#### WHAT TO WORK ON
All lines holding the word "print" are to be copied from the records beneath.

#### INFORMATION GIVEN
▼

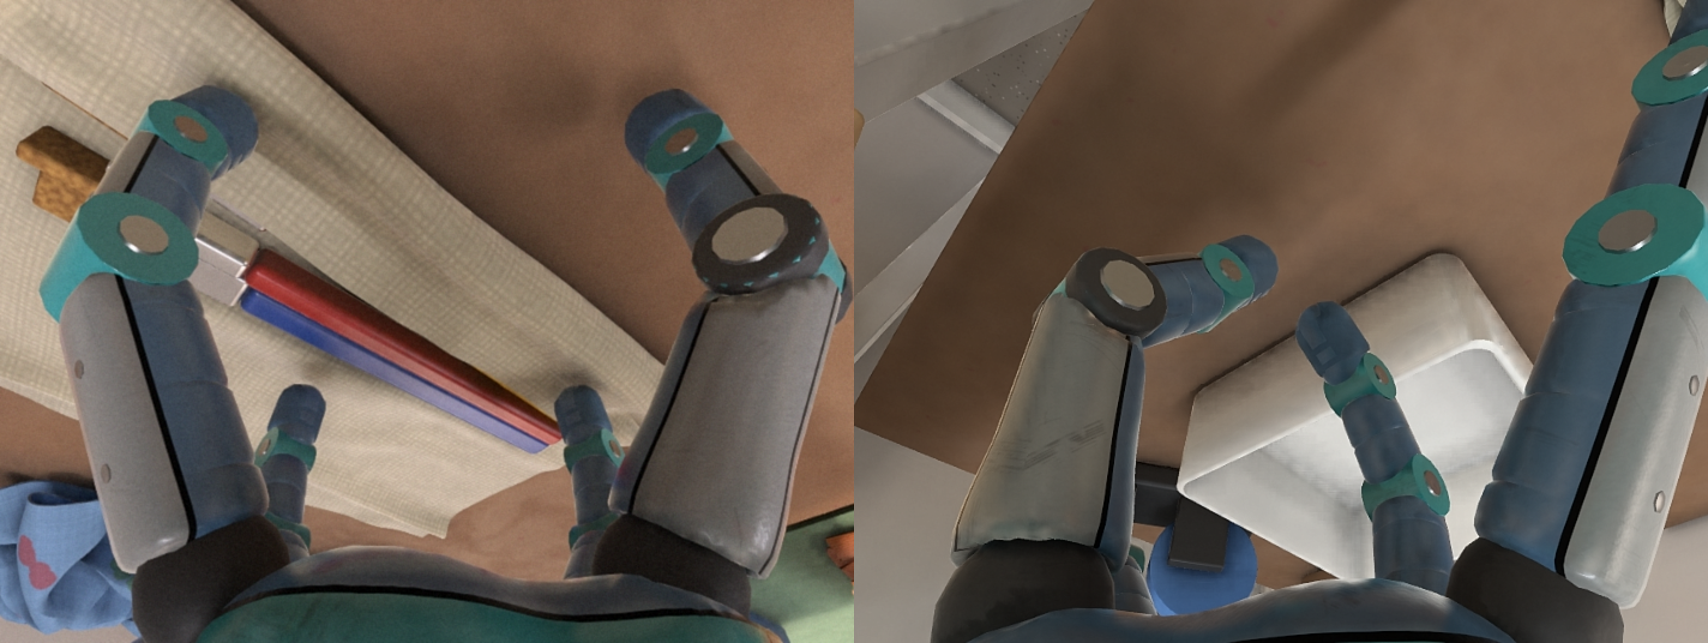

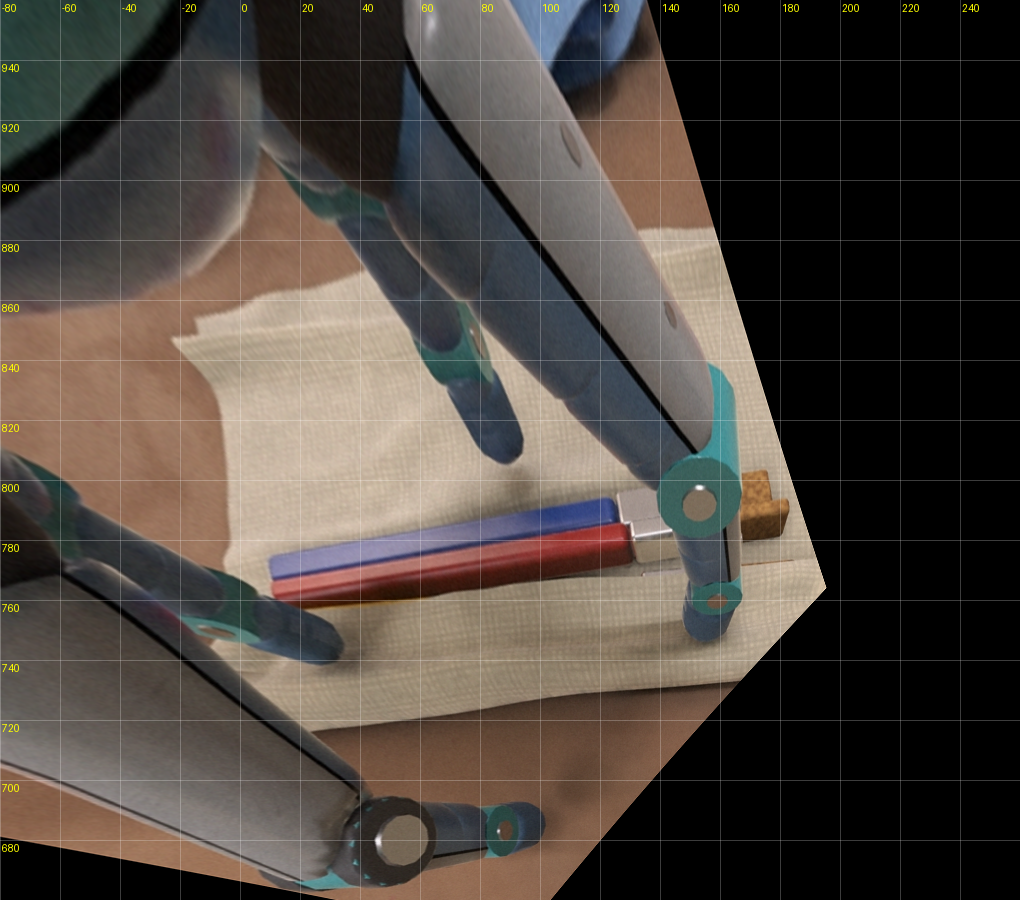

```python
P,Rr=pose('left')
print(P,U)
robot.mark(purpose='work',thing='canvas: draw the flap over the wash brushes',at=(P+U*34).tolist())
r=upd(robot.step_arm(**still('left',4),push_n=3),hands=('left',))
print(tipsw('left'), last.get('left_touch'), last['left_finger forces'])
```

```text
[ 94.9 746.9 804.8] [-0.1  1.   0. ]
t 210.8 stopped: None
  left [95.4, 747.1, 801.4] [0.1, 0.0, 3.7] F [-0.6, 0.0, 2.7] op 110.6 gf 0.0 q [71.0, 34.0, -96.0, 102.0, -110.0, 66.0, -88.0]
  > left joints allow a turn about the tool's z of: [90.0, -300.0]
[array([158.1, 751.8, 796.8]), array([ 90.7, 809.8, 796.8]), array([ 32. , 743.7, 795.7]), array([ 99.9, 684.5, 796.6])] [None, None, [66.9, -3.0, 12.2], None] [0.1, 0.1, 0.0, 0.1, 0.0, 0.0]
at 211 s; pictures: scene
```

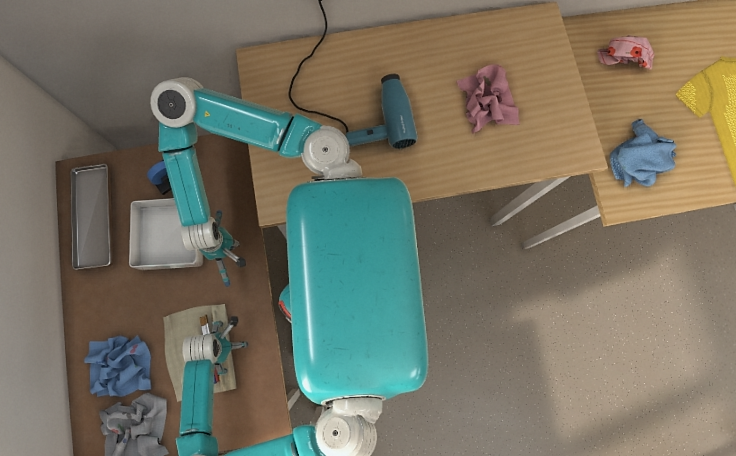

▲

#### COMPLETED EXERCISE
print(P,U)
print(tipsw('left'), last.get('left_touch'), last['left_finger forces'])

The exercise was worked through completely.